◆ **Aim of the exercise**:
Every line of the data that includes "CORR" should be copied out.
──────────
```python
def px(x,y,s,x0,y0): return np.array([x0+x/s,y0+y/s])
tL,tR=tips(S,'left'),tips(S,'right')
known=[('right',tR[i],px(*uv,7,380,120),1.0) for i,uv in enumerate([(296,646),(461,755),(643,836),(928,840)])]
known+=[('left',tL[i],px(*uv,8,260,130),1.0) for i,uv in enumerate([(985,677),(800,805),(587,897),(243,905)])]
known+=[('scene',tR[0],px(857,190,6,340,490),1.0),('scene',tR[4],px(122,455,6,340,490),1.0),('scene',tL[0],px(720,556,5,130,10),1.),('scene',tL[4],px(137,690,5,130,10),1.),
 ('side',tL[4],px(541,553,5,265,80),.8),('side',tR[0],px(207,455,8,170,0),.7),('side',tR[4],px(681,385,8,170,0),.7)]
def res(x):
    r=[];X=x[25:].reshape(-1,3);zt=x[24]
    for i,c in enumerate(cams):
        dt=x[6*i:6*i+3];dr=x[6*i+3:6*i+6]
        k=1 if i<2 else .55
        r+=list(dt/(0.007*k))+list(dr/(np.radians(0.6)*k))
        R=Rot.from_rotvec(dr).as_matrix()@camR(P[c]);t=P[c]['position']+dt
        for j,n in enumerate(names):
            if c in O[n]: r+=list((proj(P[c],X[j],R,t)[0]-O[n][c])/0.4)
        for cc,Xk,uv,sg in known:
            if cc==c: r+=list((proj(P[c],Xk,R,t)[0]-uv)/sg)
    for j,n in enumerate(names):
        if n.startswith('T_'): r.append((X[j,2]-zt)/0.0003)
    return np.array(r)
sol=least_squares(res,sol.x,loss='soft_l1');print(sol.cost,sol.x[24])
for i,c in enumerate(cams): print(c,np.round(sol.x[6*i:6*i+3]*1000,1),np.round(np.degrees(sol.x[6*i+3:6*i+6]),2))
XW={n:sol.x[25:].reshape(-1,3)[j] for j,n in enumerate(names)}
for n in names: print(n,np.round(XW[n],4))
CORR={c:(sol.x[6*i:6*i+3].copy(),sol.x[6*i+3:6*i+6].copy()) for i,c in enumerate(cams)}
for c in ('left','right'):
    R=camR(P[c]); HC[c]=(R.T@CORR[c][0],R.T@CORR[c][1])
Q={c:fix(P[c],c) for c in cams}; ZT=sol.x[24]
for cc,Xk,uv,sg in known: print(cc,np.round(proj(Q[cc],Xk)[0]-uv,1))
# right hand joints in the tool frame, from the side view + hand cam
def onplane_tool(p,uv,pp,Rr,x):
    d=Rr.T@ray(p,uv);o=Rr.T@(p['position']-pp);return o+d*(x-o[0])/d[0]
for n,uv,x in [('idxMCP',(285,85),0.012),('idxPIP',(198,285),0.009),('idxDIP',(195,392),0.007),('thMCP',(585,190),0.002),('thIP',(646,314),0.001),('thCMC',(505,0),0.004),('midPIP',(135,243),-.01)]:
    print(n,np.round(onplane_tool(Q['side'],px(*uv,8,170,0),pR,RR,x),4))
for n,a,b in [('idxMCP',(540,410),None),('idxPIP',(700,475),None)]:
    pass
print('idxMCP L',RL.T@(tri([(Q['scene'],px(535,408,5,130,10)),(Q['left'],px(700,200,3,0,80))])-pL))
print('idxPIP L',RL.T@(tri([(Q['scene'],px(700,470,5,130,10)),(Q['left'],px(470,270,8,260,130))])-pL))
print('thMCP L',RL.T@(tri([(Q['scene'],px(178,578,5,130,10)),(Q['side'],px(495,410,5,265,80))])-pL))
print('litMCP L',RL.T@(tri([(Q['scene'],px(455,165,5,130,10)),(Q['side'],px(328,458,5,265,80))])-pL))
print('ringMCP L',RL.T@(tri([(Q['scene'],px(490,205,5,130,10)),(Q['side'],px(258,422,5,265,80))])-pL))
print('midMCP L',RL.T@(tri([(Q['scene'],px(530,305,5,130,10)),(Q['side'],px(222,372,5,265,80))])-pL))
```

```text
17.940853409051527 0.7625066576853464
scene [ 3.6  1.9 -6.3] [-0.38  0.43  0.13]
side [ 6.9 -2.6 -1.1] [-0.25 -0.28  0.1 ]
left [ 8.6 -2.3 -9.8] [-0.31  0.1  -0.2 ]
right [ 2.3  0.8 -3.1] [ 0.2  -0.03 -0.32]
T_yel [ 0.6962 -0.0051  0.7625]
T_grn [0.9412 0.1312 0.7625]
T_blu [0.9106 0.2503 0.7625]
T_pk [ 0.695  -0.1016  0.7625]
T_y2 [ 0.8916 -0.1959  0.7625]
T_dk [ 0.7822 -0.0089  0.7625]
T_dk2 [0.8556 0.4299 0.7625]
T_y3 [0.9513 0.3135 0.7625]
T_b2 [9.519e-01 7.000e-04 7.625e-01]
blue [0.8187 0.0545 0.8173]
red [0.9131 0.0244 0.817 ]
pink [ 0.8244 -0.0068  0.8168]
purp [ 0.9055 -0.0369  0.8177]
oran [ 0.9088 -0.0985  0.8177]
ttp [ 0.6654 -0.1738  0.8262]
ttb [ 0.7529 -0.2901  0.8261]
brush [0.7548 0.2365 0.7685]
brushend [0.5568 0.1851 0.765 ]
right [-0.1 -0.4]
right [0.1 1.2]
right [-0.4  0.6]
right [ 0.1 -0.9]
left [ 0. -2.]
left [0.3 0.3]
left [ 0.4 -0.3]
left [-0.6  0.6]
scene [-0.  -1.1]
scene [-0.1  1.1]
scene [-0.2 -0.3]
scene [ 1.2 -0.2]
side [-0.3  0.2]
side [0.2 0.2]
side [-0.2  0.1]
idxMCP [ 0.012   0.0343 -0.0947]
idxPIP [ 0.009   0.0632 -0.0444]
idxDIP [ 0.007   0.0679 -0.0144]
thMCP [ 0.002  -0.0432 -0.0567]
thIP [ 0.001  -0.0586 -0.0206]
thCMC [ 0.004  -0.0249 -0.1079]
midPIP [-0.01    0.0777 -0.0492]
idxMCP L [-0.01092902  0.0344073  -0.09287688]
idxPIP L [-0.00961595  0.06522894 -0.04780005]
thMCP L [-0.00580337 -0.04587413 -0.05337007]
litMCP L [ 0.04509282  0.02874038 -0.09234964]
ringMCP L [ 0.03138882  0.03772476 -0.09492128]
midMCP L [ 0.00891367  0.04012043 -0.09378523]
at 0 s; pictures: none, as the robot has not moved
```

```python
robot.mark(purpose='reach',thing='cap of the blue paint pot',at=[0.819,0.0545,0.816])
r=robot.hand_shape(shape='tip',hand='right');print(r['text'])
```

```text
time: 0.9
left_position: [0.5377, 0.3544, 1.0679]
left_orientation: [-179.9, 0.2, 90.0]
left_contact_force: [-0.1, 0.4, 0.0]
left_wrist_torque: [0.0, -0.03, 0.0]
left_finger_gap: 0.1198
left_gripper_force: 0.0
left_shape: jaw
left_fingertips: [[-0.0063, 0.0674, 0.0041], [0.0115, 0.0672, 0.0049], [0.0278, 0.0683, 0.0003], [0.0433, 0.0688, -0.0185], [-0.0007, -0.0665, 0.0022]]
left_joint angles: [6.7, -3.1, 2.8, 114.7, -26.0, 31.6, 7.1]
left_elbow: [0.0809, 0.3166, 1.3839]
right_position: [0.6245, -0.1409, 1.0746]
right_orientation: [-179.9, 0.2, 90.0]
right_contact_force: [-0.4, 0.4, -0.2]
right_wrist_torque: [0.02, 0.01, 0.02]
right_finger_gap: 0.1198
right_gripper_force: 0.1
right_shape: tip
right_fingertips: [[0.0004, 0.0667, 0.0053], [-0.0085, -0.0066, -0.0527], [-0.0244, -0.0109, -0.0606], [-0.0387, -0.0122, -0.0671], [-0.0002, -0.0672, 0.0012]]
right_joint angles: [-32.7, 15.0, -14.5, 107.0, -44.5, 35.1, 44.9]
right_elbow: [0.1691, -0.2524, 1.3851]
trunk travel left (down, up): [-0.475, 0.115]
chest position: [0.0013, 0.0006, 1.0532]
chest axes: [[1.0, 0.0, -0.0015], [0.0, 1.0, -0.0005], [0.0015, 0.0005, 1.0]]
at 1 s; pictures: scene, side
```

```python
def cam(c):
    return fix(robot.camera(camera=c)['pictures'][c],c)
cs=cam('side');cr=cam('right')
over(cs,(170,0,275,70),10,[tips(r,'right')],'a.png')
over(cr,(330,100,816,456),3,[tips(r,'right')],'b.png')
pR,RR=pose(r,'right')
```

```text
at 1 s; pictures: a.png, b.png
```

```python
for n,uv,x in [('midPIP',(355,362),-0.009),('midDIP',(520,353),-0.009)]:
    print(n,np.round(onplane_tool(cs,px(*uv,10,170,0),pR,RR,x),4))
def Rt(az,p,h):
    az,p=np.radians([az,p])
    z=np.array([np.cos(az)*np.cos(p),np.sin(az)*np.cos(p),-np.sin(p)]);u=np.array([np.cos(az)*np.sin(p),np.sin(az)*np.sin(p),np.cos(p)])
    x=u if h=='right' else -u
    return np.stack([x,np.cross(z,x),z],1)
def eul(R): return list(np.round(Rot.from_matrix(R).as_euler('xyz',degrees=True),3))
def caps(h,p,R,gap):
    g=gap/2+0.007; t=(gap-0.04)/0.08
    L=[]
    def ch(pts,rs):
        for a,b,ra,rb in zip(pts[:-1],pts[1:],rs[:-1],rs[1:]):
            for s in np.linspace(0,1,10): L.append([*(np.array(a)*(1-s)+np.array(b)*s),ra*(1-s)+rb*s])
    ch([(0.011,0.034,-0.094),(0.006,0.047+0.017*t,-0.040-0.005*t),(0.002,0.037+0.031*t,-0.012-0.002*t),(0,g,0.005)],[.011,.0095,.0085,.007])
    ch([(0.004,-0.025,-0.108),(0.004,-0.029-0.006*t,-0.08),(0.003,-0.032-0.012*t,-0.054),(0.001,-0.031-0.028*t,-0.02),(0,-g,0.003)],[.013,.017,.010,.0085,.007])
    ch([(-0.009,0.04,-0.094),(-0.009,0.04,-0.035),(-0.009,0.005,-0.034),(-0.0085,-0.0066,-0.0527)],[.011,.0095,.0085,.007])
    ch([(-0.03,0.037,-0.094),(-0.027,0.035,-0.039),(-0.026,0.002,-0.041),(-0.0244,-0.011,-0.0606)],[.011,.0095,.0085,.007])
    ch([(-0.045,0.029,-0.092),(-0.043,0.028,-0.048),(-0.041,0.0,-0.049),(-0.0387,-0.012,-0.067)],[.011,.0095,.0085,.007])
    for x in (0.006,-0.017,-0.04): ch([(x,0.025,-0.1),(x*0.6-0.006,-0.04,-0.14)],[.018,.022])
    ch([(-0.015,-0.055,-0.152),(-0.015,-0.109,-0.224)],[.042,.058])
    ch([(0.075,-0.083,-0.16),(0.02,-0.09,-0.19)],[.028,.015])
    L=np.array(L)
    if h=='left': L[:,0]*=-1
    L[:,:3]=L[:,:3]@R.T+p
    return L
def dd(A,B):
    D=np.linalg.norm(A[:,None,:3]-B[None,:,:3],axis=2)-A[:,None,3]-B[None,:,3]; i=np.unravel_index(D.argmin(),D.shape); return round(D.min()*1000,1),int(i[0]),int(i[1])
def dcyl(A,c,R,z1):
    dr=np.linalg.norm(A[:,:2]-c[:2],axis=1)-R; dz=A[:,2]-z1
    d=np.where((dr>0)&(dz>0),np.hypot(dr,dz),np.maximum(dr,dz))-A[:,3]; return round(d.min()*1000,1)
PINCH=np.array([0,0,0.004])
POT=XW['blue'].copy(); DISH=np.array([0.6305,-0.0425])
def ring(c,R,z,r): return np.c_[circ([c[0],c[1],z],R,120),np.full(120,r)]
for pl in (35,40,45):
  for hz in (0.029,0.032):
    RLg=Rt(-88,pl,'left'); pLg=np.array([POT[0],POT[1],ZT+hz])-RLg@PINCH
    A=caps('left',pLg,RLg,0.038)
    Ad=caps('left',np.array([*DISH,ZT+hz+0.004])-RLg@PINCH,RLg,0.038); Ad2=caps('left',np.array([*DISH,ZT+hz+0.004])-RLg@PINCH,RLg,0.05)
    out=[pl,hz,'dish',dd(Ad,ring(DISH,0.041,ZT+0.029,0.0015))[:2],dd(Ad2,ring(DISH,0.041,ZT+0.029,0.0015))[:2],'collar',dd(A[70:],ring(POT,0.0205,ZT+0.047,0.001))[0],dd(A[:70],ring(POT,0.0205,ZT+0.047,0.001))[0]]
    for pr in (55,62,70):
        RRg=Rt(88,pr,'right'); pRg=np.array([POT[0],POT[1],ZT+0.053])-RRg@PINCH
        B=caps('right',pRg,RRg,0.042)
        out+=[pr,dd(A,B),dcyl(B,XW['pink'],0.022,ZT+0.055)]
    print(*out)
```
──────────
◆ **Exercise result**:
CORR={c:(sol.x[6*i:6*i+3].copy(),sol.x[6*i+3:6*i+6].copy()) for i,c in enumerate(cams)}
    R=camR(P[c]); HC[c]=(R.T@CORR[c][0],R.T@CORR[c][1])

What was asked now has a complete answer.